Trafnie Sąd Apelacyjny wskazał natomiast, że nawet gdyby założyć, że
wspomniane postanowienie o nadaniu klauzuli wykonalności było niezgodne
z prawem, to i tak pomiędzy wydaniem tego postanowienia a wykazywaną
przez powódką szkodą brak było adekwatnego związku przyczynowego.

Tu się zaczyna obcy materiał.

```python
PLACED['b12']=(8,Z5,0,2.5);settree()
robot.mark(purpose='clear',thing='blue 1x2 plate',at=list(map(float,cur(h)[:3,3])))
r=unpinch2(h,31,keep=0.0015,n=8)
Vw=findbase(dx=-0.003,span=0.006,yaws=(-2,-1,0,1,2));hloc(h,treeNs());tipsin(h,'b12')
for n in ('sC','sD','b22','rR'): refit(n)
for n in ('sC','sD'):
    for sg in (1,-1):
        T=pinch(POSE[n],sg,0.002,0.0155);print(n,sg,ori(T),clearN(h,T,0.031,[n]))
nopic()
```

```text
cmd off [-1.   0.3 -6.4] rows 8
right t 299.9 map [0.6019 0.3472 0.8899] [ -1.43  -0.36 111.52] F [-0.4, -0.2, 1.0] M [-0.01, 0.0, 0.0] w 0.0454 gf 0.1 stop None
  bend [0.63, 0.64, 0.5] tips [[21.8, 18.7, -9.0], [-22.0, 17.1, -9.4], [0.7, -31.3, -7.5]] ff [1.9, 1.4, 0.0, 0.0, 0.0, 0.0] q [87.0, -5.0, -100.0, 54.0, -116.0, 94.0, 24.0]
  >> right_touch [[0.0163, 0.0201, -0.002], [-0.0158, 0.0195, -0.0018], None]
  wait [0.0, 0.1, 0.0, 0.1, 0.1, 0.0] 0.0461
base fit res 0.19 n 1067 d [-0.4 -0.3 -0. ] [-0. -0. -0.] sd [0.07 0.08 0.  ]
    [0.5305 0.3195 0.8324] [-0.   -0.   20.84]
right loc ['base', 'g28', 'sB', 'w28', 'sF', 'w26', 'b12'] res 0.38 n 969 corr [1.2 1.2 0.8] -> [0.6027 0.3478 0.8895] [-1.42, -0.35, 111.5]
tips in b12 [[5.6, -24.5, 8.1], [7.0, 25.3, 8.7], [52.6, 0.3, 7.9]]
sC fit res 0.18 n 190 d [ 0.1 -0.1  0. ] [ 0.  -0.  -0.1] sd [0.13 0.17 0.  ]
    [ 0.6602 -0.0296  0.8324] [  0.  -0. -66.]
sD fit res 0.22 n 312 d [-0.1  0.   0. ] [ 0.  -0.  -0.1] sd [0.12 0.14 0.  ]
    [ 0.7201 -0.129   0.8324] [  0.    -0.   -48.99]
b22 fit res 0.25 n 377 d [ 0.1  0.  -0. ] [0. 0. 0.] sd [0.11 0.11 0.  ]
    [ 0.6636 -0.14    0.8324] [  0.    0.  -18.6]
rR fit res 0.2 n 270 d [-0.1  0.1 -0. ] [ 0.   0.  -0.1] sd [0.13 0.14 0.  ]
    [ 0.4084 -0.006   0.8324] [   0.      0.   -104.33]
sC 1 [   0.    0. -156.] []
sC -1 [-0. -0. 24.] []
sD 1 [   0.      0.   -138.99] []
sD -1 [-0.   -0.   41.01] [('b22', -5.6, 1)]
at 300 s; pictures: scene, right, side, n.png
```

Pozbawienie powódki mieszkania, w sytuacji istnienia tytułu wykonawczego,
który stwierdzał obowiązek opuszczenia przez nią tego mieszkania, oraz
zapłaty przez jej byłego męża kwoty w sumie wyższej niż przyznane jej przez
Sąd spłaty, było zdarzeniem na tyle nieuchronnym, że powódka nie mogła
racjonalnie przypuszczać, iż nie będzie musiał ponosić kosztów związanych
z nabyciem nowego mieszkania. W tej sytuacji nie można też uznać, że
domniemana krzywda niemajątkowa jaka spotkała powódkę, była wynikiem
wydania postanowienia o nadaniu klauzuli wykonalności.
12
Skoro kasacja podlegała oddaleniu, to brak było podstaw do zmiany
zaskarżonego wyroku tylko w zakresie kosztów postępowania. Z tych względów
Sąd Najwyższy, na podstawie art. 39312
k.p.c., oddalił kasację i orzekł
o kosztach postępowania kasacyjnego.